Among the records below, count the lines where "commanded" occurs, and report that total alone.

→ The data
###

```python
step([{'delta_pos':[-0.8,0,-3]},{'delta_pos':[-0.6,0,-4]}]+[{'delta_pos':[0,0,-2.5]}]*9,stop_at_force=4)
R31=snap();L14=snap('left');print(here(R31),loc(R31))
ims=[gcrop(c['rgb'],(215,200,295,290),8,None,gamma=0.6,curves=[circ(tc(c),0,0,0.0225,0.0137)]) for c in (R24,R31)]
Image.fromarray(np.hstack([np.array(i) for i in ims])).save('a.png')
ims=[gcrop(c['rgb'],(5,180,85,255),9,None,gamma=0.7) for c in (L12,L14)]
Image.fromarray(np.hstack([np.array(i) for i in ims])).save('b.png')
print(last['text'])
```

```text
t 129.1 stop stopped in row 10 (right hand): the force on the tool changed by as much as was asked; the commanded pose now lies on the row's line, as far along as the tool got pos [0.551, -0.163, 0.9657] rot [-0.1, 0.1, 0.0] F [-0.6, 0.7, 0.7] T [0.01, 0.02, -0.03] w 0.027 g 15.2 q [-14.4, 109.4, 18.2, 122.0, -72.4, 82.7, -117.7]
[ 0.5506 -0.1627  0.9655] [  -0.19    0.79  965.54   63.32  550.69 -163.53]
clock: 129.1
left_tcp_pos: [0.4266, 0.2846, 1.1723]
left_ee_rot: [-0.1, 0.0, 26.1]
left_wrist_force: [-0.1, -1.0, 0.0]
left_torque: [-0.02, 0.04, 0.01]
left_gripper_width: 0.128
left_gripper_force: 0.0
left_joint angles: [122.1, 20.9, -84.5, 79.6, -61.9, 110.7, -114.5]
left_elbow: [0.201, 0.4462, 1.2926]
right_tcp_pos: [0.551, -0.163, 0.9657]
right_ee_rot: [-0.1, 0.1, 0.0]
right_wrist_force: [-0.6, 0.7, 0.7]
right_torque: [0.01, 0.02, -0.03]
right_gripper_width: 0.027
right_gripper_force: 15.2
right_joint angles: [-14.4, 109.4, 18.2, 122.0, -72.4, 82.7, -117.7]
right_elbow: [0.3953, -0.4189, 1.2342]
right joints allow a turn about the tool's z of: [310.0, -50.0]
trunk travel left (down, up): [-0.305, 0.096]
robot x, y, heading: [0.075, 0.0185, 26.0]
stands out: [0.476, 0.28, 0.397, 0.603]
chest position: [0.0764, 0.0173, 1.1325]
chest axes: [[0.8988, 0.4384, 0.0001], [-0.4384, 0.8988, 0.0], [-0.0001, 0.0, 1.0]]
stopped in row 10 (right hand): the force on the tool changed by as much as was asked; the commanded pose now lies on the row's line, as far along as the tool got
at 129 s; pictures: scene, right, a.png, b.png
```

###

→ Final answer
2